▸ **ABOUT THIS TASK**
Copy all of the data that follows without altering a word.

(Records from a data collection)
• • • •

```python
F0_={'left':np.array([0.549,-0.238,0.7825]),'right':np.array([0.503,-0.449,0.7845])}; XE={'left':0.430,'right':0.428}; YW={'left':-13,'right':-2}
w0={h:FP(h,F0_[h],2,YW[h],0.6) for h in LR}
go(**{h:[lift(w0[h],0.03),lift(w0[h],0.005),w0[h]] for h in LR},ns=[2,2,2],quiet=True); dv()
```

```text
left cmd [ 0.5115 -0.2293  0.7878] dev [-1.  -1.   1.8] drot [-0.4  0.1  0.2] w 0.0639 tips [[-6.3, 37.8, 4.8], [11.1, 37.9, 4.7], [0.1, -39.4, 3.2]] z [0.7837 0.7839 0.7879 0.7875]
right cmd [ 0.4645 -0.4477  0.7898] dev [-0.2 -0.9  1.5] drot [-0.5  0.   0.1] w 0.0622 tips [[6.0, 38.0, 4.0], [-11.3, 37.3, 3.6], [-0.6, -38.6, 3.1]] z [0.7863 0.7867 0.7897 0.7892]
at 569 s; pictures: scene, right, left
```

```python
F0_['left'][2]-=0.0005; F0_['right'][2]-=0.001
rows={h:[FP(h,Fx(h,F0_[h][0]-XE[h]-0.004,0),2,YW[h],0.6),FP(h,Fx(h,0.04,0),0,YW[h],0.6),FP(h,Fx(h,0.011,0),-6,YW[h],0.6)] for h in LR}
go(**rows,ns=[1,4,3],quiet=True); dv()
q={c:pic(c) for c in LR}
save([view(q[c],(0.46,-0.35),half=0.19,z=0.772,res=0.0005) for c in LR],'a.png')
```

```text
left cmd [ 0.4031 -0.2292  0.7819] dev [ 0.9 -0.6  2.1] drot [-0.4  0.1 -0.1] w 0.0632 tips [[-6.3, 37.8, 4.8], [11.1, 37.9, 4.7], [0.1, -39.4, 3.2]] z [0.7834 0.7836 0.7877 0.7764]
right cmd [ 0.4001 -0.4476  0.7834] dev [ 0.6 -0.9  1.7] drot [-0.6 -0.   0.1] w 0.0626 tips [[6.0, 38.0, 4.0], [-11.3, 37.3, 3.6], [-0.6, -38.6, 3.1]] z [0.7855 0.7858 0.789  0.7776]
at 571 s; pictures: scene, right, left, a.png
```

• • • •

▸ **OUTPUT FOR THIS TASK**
```python
F0_={'left':np.array([0.549,-0.238,0.7825]),'right':np.array([0.503,-0.449,0.7845])}; XE={'left':0.430,'right':0.428}; YW={'left':-13,'right':-2}
w0={h:FP(h,F0_[h],2,YW[h],0.6) for h in LR}
go(**{h:[lift(w0[h],0.03),lift(w0[h],0.005),w0[h]] for h in LR},ns=[2,2,2],quiet=True); dv()
```

```text
left cmd [ 0.5115 -0.2293  0.7878] dev [-1.  -1.   1.8] drot [-0.4  0.1  0.2] w 0.0639 tips [[-6.3, 37.8, 4.8], [11.1, 37.9, 4.7], [0.1, -39.4, 3.2]] z [0.7837 0.7839 0.7879 0.7875]
right cmd [ 0.4645 -0.4477  0.7898] dev [-0.2 -0.9  1.5] drot [-0.5  0.   0.1] w 0.0622 tips [[6.0, 38.0, 4.0], [-11.3, 37.3, 3.6], [-0.6, -38.6, 3.1]] z [0.7863 0.7867 0.7897 0.7892]
at 569 s; pictures: scene, right, left
```

```python
F0_['left'][2]-=0.0005; F0_['right'][2]-=0.001
rows={h:[FP(h,Fx(h,F0_[h][0]-XE[h]-0.004,0),2,YW[h],0.6),FP(h,Fx(h,0.04,0),0,YW[h],0.6),FP(h,Fx(h,0.011,0),-6,YW[h],0.6)] for h in LR}
go(**rows,ns=[1,4,3],quiet=True); dv()
q={c:pic(c) for c in LR}
save([view(q[c],(0.46,-0.35),half=0.19,z=0.772,res=0.0005) for c in LR],'a.png')
```

```text
left cmd [ 0.4031 -0.2292  0.7819] dev [ 0.9 -0.6  2.1] drot [-0.4  0.1 -0.1] w 0.0632 tips [[-6.3, 37.8, 4.8], [11.1, 37.9, 4.7], [0.1, -39.4, 3.2]] z [0.7834 0.7836 0.7877 0.7764]
right cmd [ 0.4001 -0.4476  0.7834] dev [ 0.6 -0.9  1.7] drot [-0.6 -0.   0.1] w 0.0626 tips [[6.0, 38.0, 4.0], [-11.3, 37.3, 3.6], [-0.6, -38.6, 3.1]] z [0.7855 0.7858 0.789  0.7776]
at 571 s; pictures: scene, right, left, a.png
```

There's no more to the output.